Over the last decade or so, experts in various fields have generated a significant amount of information about educational innovations that actually work in urban schools. Unfortunately, there continues to be a wide gap between that accumulated wisdom and what actually happens in classrooms on a day-to-day basis. To meet the U.S. Department of Education's (DOE) twin goals of fostering successful learning in urban schools and improving the dissemination of quality innovations, that gap must be closed.
In 1996, the DOE's Office of Educational Research and Improvement convened a multidisciplinary meeting of experts in urban issues. The meeting's participants came to a consensus on what conditions are necessary for supporting the educational development of students in urban schools, who are more likely to be poor ethnic minorities, yet did not address the question of how to bring those conditions to scale. Building on that meeting, APA's Bringing to Scale Educational Innovation and School Reform conference represented an attempt to answer that question.
Designed to foster a new kind of partnership among social scientists, educational practitioners, and policymakers, the conference brought together 21 participants representing a variety of viewpoints, including academia, K-12, the DOE, the National Institute on Drug Abuse, Congress, the American Federation of Teachers, the National Education Association, and the Educational Testing Service.
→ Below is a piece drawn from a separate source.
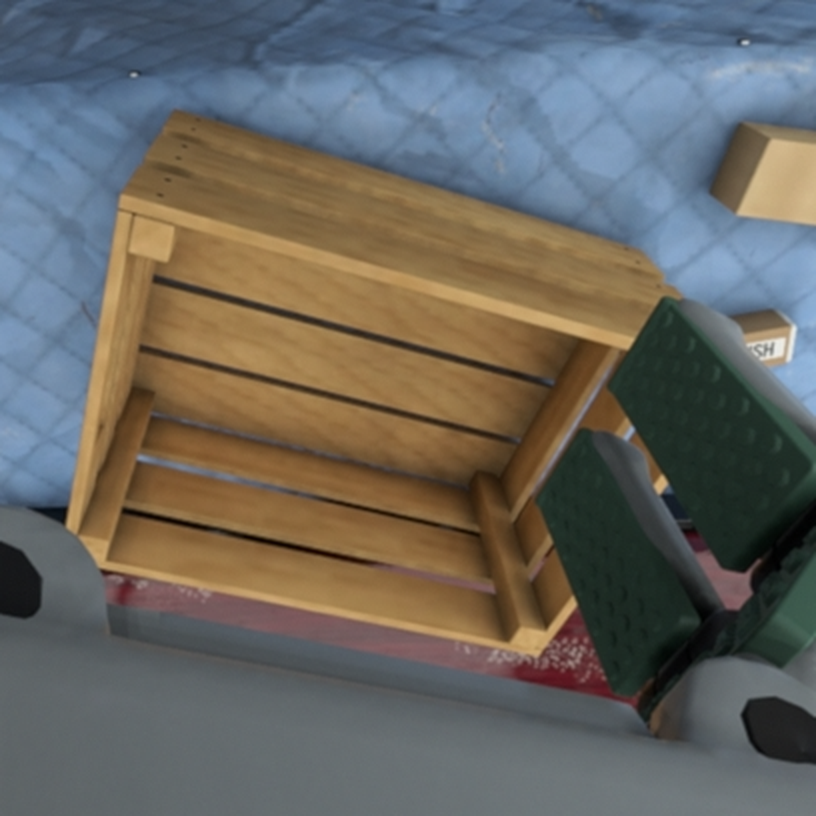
The participants came from different disciplines, but they shared an intense commitment to making schools work for every child and a profound knowledge about what works and what doesn't when it comes to school reform.
Although an interdisciplinary gathering, the conference brought together a critical mass of psychologists who had a vision of psychology's potential role in the debate. As a result, a major focus of the conference was on how psychology could contribute to the reform effort. Although a single discipline obviously cannot be expected to solve a complex social problem such as urban education, psychology has much to offer. Psychologists bring to the table a renewed commitment to educational excellence and reform, expertise in evaluation and replication methods, the process of change, and human factors. At the end of more than 2 days of brief presentations and passionate discussion, conference participants had discussed dozens of ideas for making psychology a full partner in educational reform. The result was the action agenda outlined at the end of this report.
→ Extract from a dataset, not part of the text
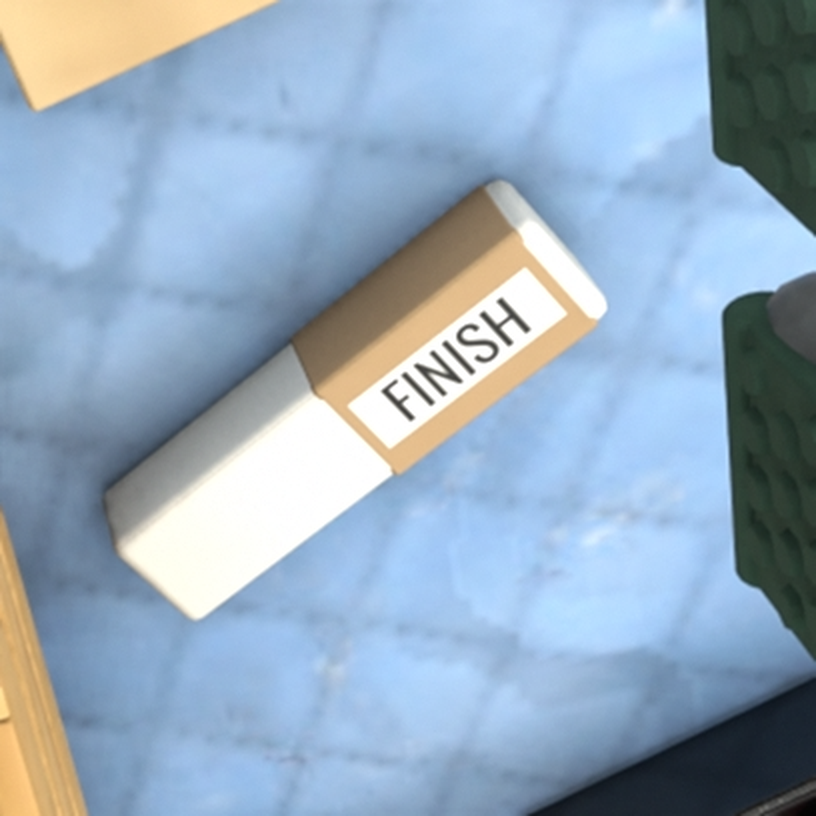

Congressman Thomas C. Sawyer (D-Ohio) opened the conference with a statement of urgency. The stakes of educational failure are higher than ever before, he emphasized in his keynote address. Thirty years ago, for instance, a high school dropout could find a job pumping gas or repairing cars. Not anymore. In our technological society, gas-pumping jobs are few and far between, and repairing cars requires mastery of skills far beyond those acquired in high school.
Although educational failure represents a tragedy on an individual level, said Sawyer, it also has implications for society as a whole. 'Our children are our future' is more than just a political platitude. In reality, the aging of our society and other demographic trends make education a vital issue for every citizen. As the baby boom generation starts retiring in the coming decades, for example, the ratio of workers to Social Security beneficiaries will shrink dramatically, raising the more basic economic issue of productivity. The baby boom generation is 78 million strong, the generation behind them, only 44 million. To keep our economy going, younger Americans will need to outdo the productive capacity of their more numerous forebears. Will they have the skills to become extra-productive members of society? The fact that nearly a quarter of these young Americans live in poverty today makes it unlikely that they will, the Congressman said, but the basic arithmetic of intergenerational dependence means that they must.
Since World War II, the nation has spent billions of dollars on efforts to improve schools. Except in scattered instances, those efforts haven't resulted in lasting improvements in student achievement, and the few strategies that have been successful have rarely spread. In an era of limited resources, psychologists and educators must identify effective, research-based interventions and share them with schools around the nation. The Congressman ended his presentation by inviting psychologists to help prepare America's children to be productive citizens in the future.
B. Psychology's Potential Contribution
In the discussion that followed Congressman Sawyer's talk, conference participants accepted his challenge.
In her welcoming remarks, APA past president Dorothy W. Cantor, PsyD, traced psychology's long history of working on educational issues back to William James, Thomas Dewey, and others who were present at the discipline's founding. Yet, she said, psychology lost that early commitment to education somewhere along the way. As a convener of the conference, she stressed that it was important to regain that sense of commitment. We have a history to look back on and a future to look forward to.
Throughout the conference, participants noted the unique contributions psychology has to offer the educational reform effort. Psychologists' training gives them an in-depth understanding of the learning process, intellectual ability, and motivation. They have the methodological know-how to evaluate educational practices and replicate proven programs. They are intimately familiar with the process of change and the individual and interpersonal factors associated with it, making them well-suited to fostering readiness for change in individual educators and entire educational systems. Their research skills give them a commitment to the proper collection, interpretation, and use of data, which schools can use to make data-based decisions about their practices.
Psychologists readily acknowledge that psychology cannot solve the problems of urban education on its own. By working with partners in other fields, psychologists will be able to fulfill the potential suggested by their earlier commitment to educational issues.